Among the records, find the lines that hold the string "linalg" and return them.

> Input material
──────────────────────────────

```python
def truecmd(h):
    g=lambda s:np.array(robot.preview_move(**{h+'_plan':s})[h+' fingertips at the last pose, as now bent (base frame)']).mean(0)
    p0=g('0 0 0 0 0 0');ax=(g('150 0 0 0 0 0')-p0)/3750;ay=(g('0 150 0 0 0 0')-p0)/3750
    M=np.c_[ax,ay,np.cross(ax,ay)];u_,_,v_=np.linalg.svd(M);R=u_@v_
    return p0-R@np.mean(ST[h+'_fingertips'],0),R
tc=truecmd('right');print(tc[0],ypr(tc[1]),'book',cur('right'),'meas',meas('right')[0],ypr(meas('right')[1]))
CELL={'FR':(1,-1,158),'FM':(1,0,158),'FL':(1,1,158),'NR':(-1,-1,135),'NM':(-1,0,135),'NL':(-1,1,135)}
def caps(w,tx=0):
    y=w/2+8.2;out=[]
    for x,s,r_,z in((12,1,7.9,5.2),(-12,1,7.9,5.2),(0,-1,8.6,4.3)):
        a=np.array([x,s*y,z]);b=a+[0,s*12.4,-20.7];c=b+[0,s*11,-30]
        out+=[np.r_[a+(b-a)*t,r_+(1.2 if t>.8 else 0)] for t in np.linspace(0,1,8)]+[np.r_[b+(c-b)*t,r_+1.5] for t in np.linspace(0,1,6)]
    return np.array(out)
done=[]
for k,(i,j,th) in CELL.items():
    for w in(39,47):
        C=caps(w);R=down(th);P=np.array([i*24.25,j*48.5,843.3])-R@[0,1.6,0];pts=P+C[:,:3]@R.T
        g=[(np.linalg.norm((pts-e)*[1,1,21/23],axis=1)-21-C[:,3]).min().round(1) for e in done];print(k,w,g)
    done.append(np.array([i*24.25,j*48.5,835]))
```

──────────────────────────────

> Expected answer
    M=np.c_[ax,ay,np.cross(ax,ay)];u_,_,v_=np.linalg.svd(M);R=u_@v_
        g=[(np.linalg.norm((pts-e)*[1,1,21/23],axis=1)-21-C[:,3]).min().round(1) for e in done];print(k,w,g)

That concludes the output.